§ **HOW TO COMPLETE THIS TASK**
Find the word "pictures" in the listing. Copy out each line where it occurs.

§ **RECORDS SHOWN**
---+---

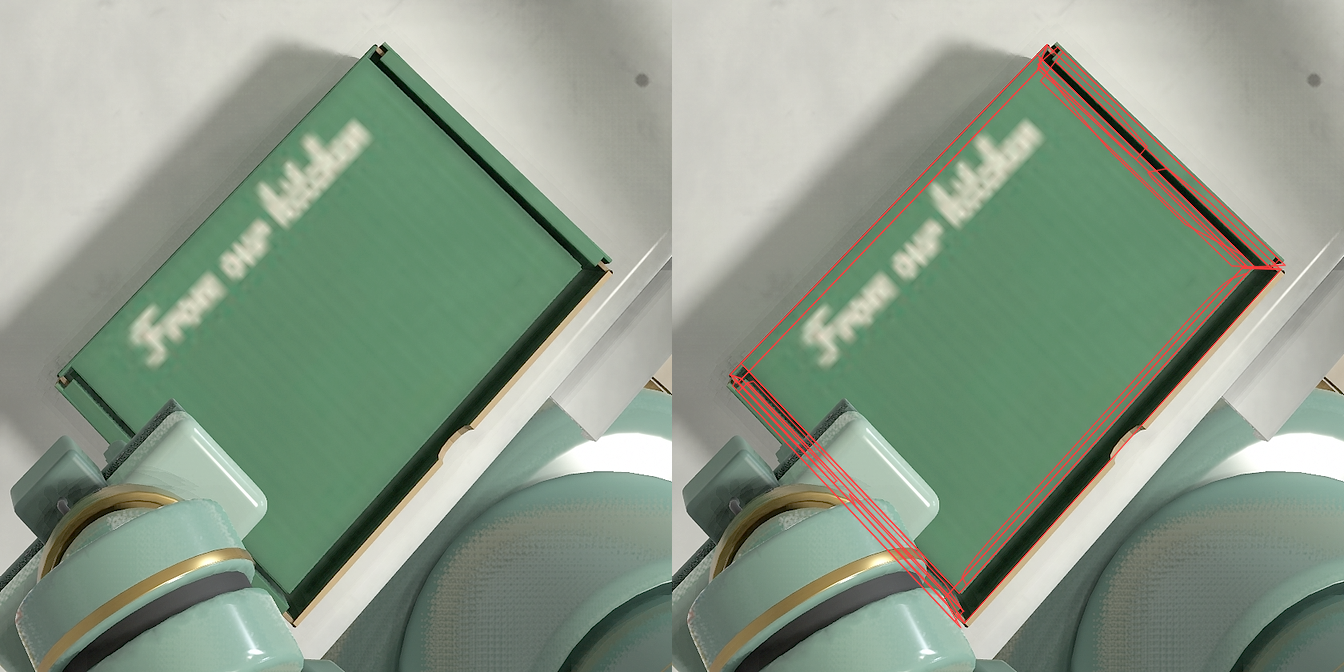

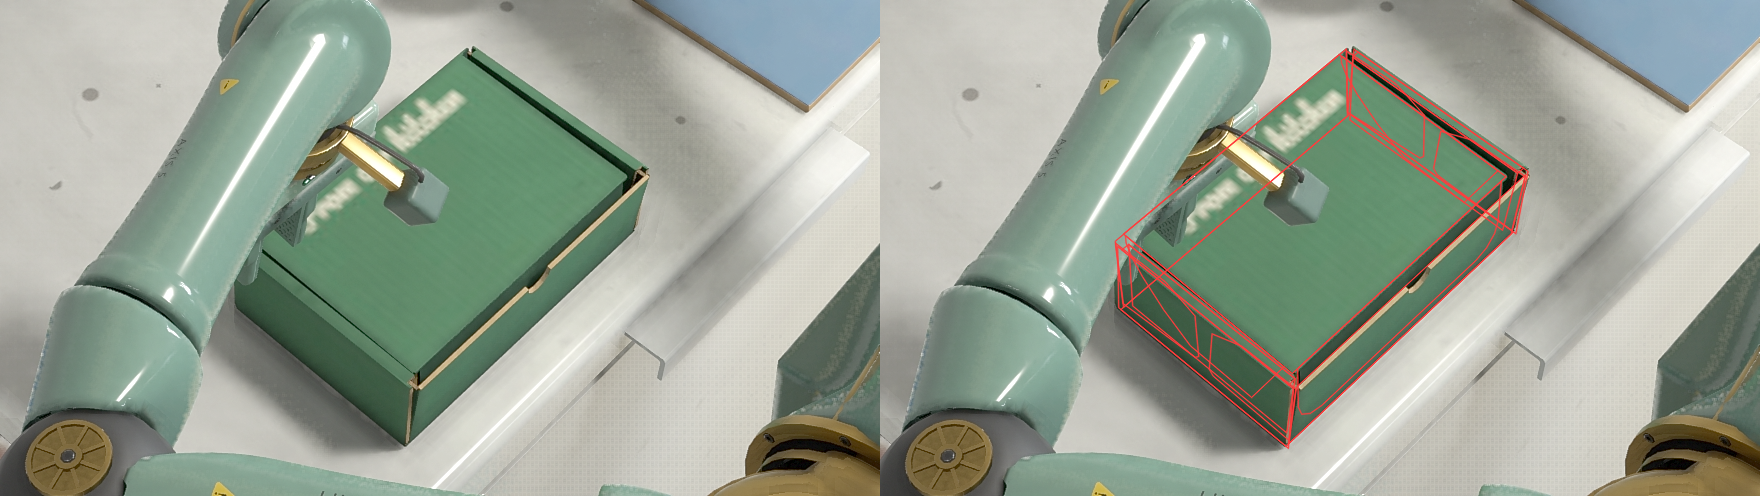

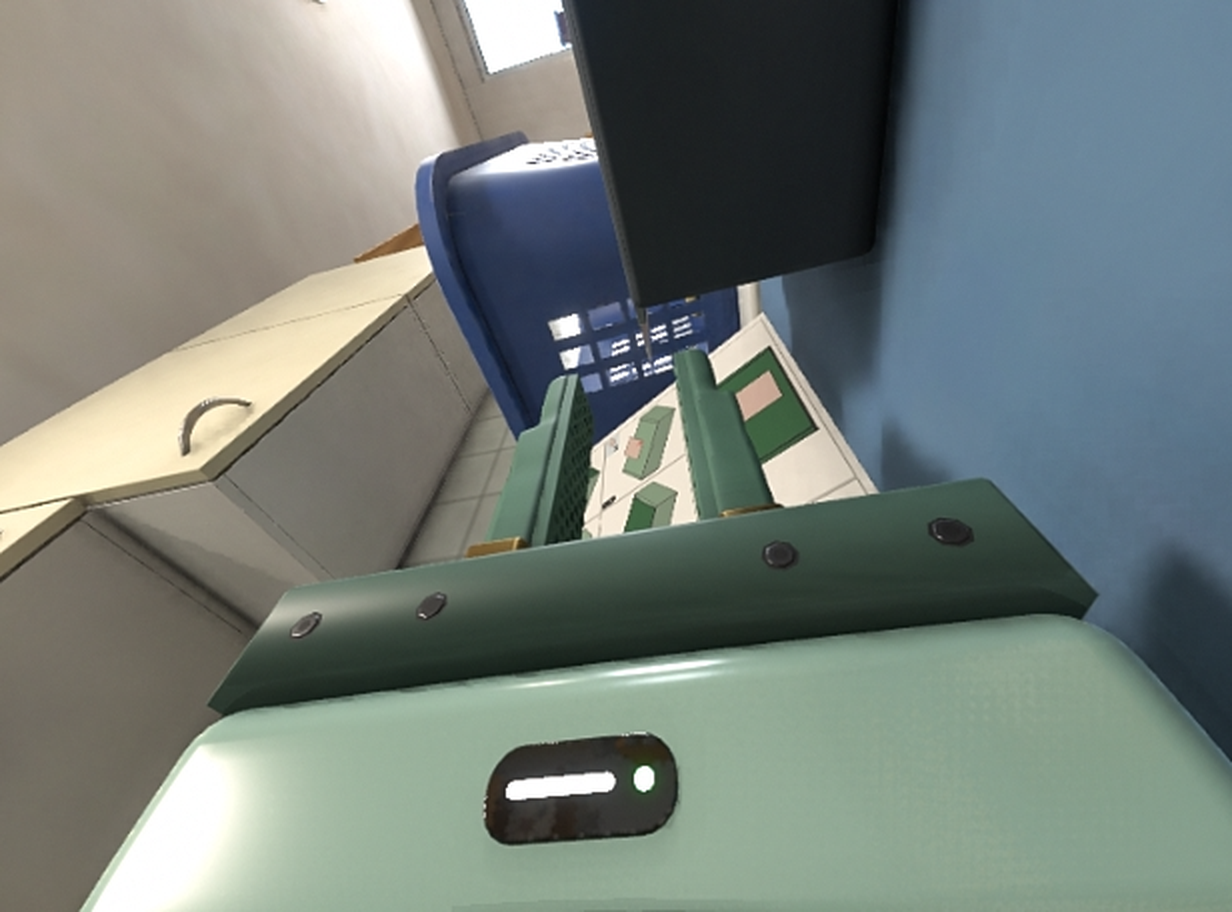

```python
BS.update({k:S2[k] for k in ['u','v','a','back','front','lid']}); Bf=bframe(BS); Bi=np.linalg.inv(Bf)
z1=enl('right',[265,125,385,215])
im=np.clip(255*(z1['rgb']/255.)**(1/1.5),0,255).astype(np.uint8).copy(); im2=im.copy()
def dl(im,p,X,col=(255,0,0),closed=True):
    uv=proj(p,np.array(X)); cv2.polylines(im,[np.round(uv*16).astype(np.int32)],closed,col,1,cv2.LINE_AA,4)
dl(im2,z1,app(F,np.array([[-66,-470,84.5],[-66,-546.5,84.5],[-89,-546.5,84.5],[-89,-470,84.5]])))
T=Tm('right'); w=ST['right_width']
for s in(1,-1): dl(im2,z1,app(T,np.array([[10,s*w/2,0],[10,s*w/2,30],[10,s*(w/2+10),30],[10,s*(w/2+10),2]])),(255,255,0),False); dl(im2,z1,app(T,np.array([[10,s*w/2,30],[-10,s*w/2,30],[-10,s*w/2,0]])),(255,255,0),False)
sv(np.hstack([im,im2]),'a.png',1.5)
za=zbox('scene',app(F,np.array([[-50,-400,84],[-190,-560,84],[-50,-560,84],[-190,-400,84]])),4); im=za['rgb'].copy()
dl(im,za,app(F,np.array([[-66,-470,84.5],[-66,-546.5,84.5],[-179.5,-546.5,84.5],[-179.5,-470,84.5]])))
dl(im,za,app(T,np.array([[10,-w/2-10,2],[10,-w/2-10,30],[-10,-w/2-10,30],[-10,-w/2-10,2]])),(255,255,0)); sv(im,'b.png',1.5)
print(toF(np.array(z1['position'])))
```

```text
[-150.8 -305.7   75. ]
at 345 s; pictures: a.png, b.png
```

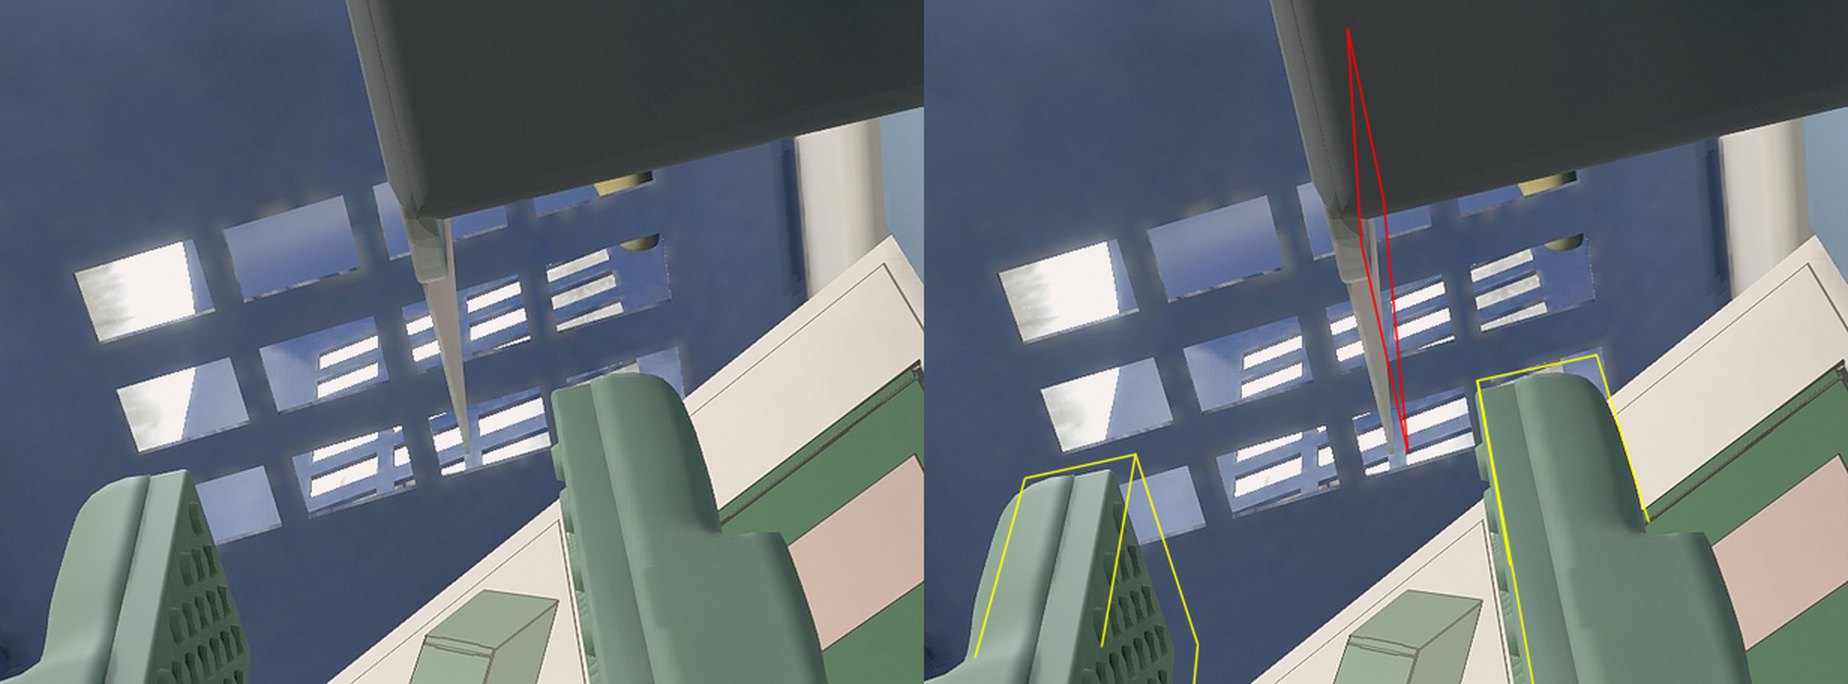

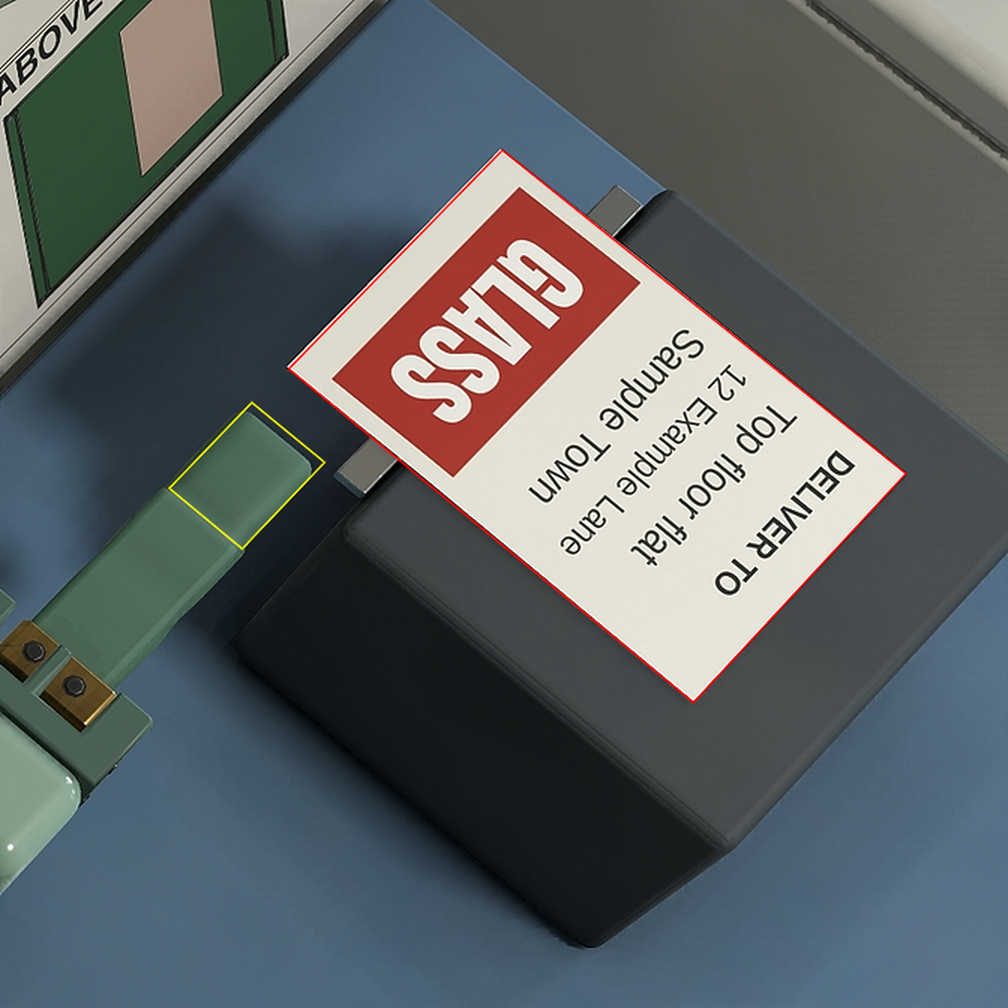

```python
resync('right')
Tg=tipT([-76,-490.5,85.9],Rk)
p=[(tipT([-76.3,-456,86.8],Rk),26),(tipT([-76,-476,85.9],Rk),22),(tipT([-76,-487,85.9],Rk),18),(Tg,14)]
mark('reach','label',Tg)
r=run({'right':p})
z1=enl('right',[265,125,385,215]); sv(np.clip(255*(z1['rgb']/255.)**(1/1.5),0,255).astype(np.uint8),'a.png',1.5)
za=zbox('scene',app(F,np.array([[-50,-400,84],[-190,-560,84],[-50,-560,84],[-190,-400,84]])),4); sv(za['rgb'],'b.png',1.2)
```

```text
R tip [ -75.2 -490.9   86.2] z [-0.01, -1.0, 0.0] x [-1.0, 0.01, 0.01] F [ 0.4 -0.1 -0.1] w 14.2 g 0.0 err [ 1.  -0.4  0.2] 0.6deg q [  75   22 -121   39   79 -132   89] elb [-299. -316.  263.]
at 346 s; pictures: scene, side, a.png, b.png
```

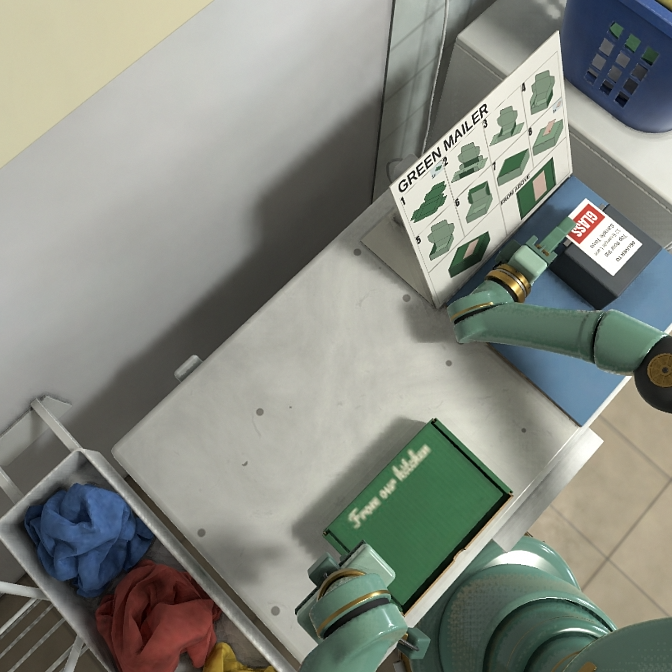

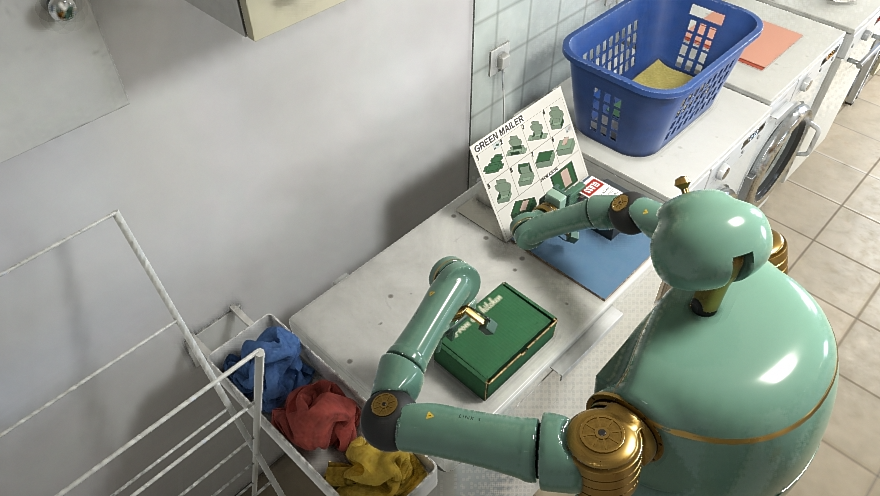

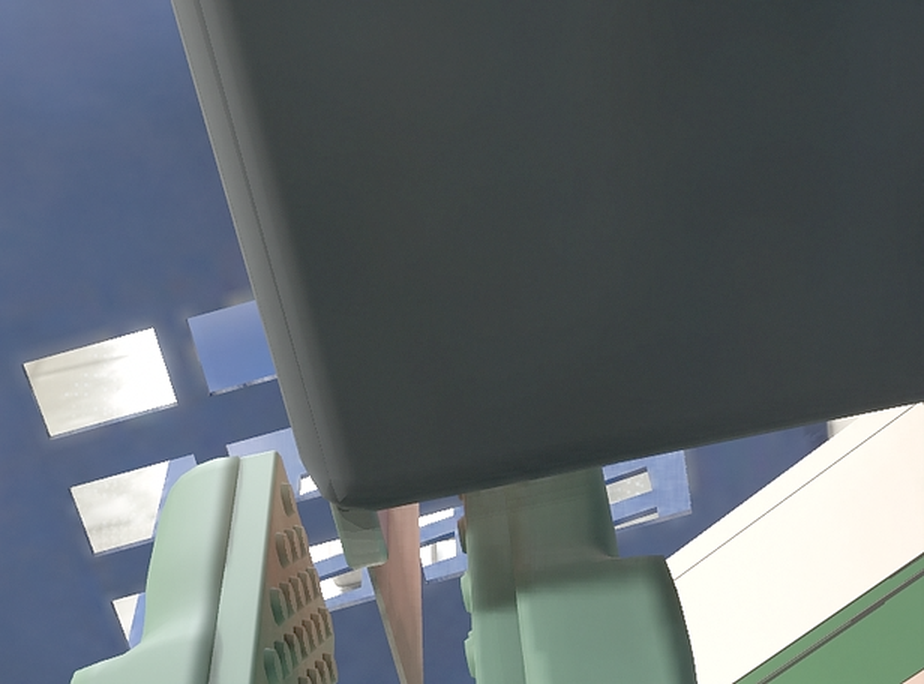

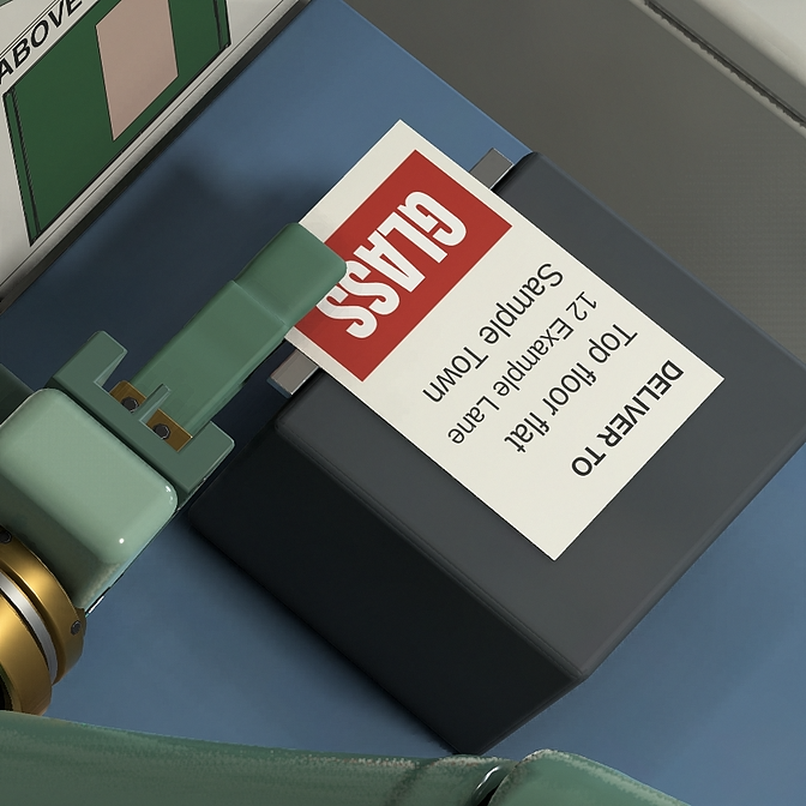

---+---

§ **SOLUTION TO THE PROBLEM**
at 345 s; pictures: a.png, b.png
at 346 s; pictures: scene, side, a.png, b.png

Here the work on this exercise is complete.